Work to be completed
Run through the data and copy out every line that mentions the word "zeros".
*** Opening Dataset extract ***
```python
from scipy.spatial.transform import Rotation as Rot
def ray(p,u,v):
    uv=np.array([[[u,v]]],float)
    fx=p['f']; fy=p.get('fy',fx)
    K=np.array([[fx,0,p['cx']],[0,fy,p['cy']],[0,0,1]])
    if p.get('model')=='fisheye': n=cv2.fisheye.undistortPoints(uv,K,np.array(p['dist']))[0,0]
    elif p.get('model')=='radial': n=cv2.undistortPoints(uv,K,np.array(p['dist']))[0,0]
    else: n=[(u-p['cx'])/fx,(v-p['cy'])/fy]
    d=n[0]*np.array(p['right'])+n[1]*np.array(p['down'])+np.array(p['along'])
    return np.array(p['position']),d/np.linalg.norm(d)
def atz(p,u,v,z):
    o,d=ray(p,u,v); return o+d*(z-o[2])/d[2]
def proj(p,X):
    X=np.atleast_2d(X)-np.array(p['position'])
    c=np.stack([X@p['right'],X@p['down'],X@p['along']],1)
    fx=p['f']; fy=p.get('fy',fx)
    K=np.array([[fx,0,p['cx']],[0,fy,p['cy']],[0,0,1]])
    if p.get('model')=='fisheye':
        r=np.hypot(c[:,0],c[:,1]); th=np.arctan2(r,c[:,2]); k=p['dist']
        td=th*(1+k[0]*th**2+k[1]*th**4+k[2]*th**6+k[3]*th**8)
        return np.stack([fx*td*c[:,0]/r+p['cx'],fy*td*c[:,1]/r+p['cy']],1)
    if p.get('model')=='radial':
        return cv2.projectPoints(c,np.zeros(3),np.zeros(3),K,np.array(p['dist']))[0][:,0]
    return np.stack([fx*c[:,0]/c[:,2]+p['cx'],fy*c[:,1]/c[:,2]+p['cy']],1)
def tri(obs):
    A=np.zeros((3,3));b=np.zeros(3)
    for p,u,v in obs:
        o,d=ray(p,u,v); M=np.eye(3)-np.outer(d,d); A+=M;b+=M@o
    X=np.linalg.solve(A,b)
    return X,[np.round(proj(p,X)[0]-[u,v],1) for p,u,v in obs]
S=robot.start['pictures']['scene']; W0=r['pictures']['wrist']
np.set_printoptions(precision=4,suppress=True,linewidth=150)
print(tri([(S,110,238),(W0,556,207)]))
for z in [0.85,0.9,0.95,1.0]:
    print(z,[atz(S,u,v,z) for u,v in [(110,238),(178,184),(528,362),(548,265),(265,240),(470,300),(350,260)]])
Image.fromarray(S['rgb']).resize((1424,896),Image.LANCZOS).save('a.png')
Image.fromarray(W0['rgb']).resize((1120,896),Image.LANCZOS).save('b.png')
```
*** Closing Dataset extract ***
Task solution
        return cv2.projectPoints(c,np.zeros(3),np.zeros(3),K,np.array(p['dist']))[0][:,0]
    A=np.zeros((3,3));b=np.zeros(3)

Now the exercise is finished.